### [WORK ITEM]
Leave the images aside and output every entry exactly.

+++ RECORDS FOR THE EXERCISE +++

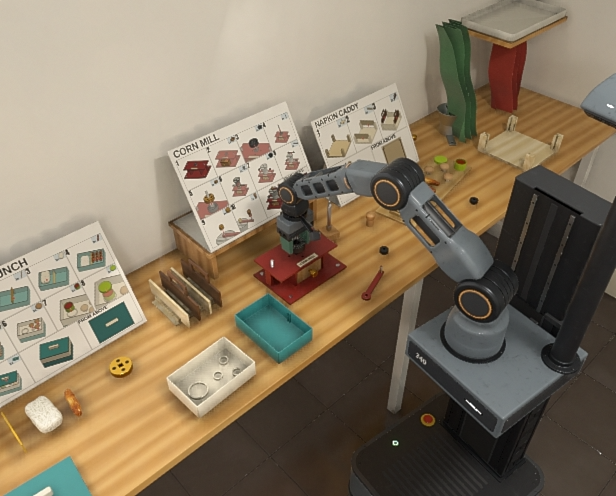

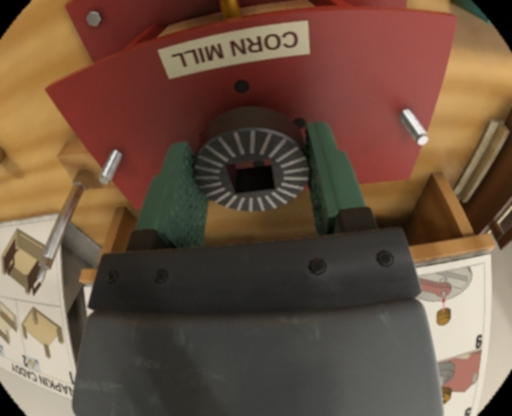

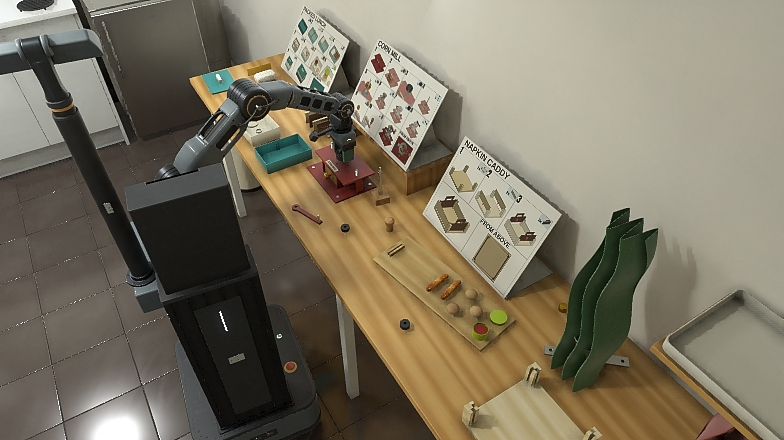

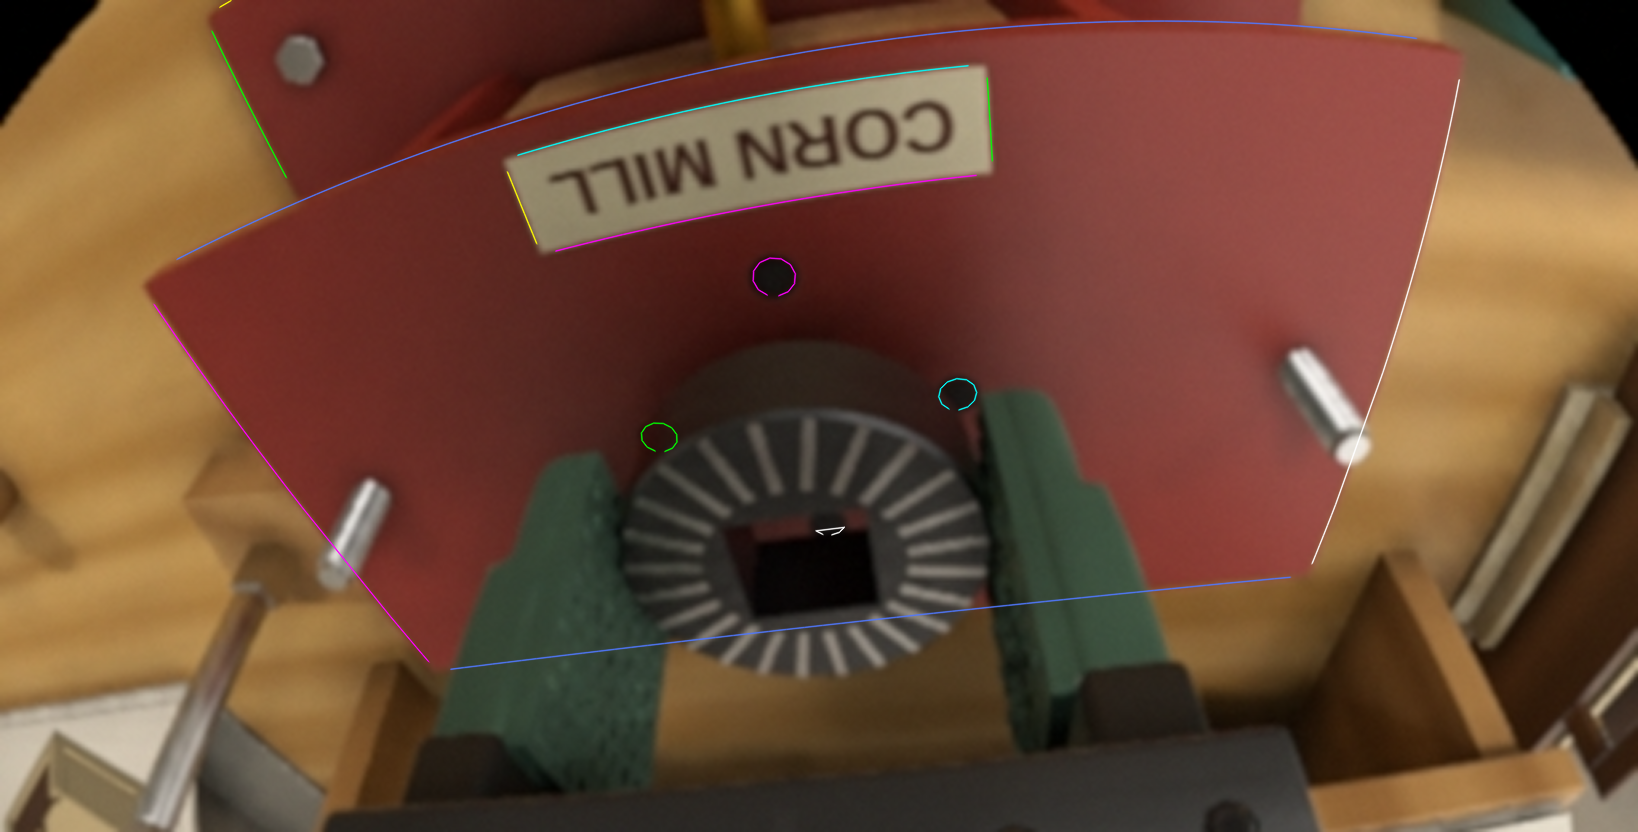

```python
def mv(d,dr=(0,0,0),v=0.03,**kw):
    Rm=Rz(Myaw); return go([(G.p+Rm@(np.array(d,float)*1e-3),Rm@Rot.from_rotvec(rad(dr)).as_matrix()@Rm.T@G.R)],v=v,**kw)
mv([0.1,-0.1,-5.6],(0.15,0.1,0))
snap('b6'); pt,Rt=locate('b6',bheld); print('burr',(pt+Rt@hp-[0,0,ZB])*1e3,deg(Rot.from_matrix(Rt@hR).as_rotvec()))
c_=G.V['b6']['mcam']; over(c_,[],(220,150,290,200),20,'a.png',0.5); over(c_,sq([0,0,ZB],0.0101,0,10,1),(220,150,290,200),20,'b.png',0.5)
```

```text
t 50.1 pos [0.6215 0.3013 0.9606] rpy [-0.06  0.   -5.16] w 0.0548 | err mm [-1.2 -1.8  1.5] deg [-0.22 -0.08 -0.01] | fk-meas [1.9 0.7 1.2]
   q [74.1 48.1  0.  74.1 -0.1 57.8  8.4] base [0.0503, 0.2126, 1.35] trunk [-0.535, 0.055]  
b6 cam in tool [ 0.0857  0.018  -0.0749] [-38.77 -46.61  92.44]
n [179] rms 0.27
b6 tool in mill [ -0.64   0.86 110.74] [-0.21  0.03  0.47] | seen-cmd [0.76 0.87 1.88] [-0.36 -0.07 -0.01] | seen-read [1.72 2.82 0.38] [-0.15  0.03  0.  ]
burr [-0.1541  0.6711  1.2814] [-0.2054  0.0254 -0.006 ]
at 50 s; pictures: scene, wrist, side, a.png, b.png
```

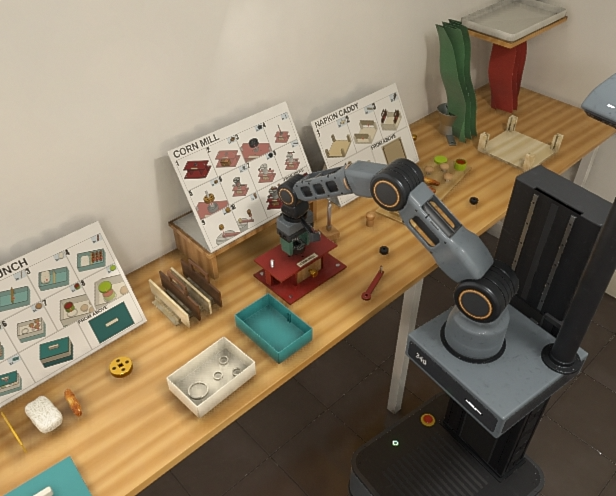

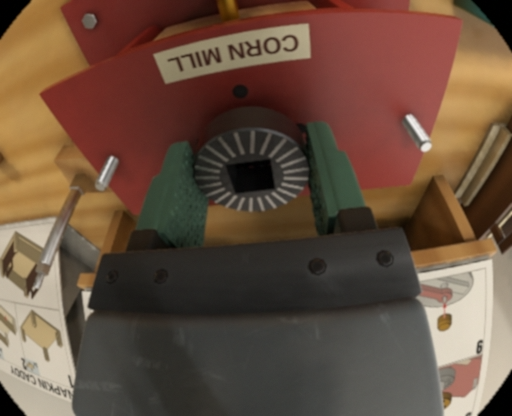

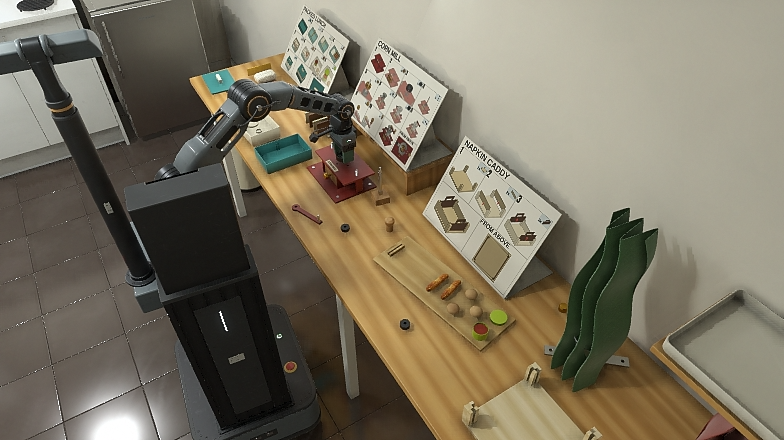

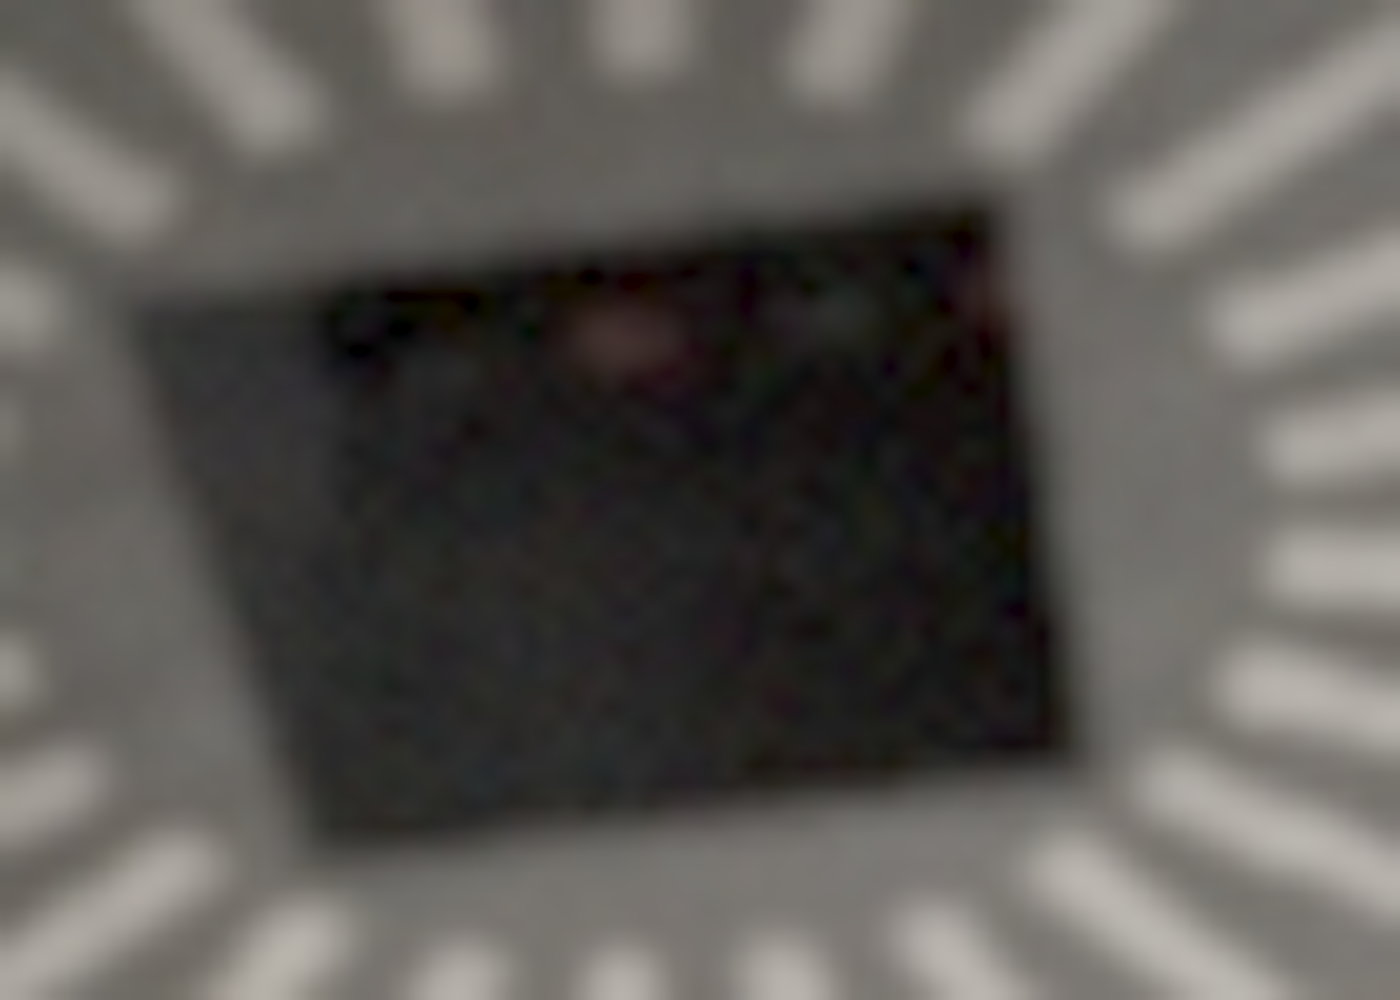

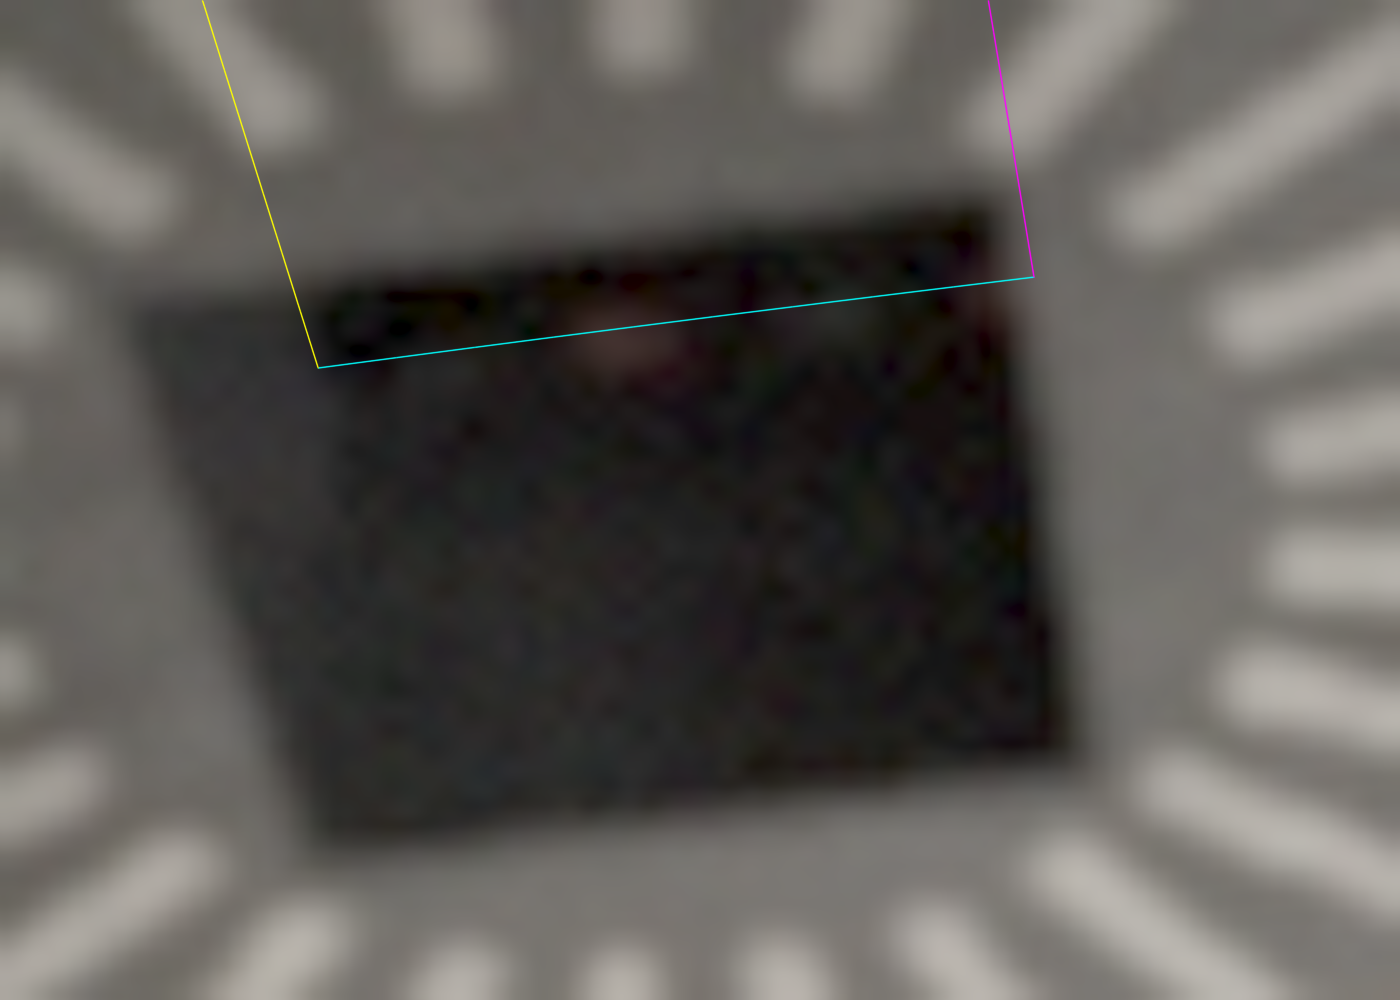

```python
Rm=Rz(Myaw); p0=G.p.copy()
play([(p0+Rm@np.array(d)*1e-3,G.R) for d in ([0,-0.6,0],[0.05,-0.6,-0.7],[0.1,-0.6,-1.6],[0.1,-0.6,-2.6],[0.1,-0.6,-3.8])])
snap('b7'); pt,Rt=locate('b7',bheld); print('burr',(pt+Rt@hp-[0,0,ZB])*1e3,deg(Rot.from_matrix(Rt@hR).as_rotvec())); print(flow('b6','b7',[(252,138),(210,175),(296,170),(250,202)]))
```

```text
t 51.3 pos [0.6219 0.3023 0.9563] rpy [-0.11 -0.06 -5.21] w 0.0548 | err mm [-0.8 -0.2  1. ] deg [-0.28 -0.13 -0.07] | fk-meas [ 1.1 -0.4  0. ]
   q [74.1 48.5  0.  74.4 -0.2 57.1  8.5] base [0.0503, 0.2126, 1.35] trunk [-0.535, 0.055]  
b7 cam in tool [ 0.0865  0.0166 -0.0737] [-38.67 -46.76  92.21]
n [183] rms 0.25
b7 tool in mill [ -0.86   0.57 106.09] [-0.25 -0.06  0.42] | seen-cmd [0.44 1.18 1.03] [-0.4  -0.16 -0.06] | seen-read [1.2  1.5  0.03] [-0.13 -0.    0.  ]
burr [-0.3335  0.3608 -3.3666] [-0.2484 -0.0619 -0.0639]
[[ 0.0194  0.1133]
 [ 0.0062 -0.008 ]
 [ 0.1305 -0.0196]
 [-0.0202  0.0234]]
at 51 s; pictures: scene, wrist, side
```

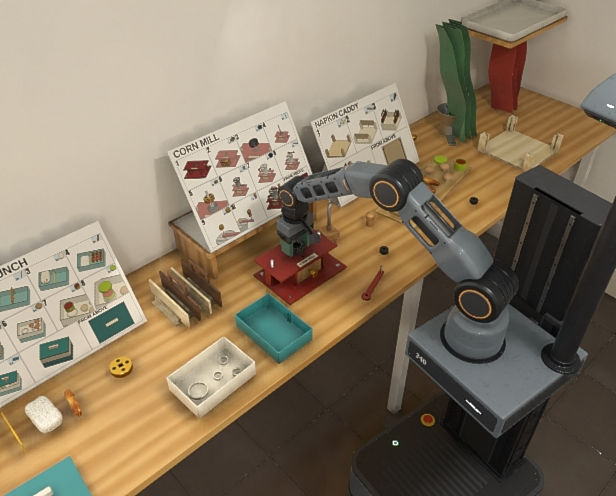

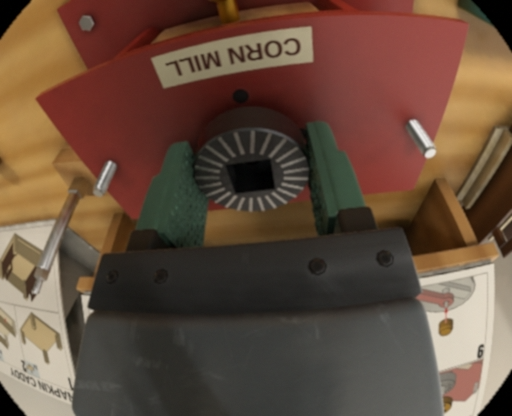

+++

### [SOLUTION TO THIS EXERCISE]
```python
def mv(d,dr=(0,0,0),v=0.03,**kw):
    Rm=Rz(Myaw); return go([(G.p+Rm@(np.array(d,float)*1e-3),Rm@Rot.from_rotvec(rad(dr)).as_matrix()@Rm.T@G.R)],v=v,**kw)
mv([0.1,-0.1,-5.6],(0.15,0.1,0))
snap('b6'); pt,Rt=locate('b6',bheld); print('burr',(pt+Rt@hp-[0,0,ZB])*1e3,deg(Rot.from_matrix(Rt@hR).as_rotvec()))
c_=G.V['b6']['mcam']; over(c_,[],(220,150,290,200),20,'a.png',0.5); over(c_,sq([0,0,ZB],0.0101,0,10,1),(220,150,290,200),20,'b.png',0.5)
```

```text
t 50.1 pos [0.6215 0.3013 0.9606] rpy [-0.06  0.   -5.16] w 0.0548 | err mm [-1.2 -1.8  1.5] deg [-0.22 -0.08 -0.01] | fk-meas [1.9 0.7 1.2]
   q [74.1 48.1  0.  74.1 -0.1 57.8  8.4] base [0.0503, 0.2126, 1.35] trunk [-0.535, 0.055]  
b6 cam in tool [ 0.0857  0.018  -0.0749] [-38.77 -46.61  92.44]
n [179] rms 0.27
b6 tool in mill [ -0.64   0.86 110.74] [-0.21  0.03  0.47] | seen-cmd [0.76 0.87 1.88] [-0.36 -0.07 -0.01] | seen-read [1.72 2.82 0.38] [-0.15  0.03  0.  ]
burr [-0.1541  0.6711  1.2814] [-0.2054  0.0254 -0.006 ]
at 50 s; pictures: scene, wrist, side, a.png, b.png
```






```python
Rm=Rz(Myaw); p0=G.p.copy()
play([(p0+Rm@np.array(d)*1e-3,G.R) for d in ([0,-0.6,0],[0.05,-0.6,-0.7],[0.1,-0.6,-1.6],[0.1,-0.6,-2.6],[0.1,-0.6,-3.8])])
snap('b7'); pt,Rt=locate('b7',bheld); print('burr',(pt+Rt@hp-[0,0,ZB])*1e3,deg(Rot.from_matrix(Rt@hR).as_rotvec())); print(flow('b6','b7',[(252,138),(210,175),(296,170),(250,202)]))
```

```text
t 51.3 pos [0.6219 0.3023 0.9563] rpy [-0.11 -0.06 -5.21] w 0.0548 | err mm [-0.8 -0.2  1. ] deg [-0.28 -0.13 -0.07] | fk-meas [ 1.1 -0.4  0. ]
   q [74.1 48.5  0.  74.4 -0.2 57.1  8.5] base [0.0503, 0.2126, 1.35] trunk [-0.535, 0.055]  
b7 cam in tool [ 0.0865  0.0166 -0.0737] [-38.67 -46.76  92.21]
n [183] rms 0.25
b7 tool in mill [ -0.86   0.57 106.09] [-0.25 -0.06  0.42] | seen-cmd [0.44 1.18 1.03] [-0.4  -0.16 -0.06] | seen-read [1.2  1.5  0.03] [-0.13 -0.    0.  ]
burr [-0.3335  0.3608 -3.3666] [-0.2484 -0.0619 -0.0639]
[[ 0.0194  0.1133]
 [ 0.0062 -0.008 ]
 [ 0.1305 -0.0196]
 [-0.0202  0.0234]]
at 51 s; pictures: scene, wrist, side
```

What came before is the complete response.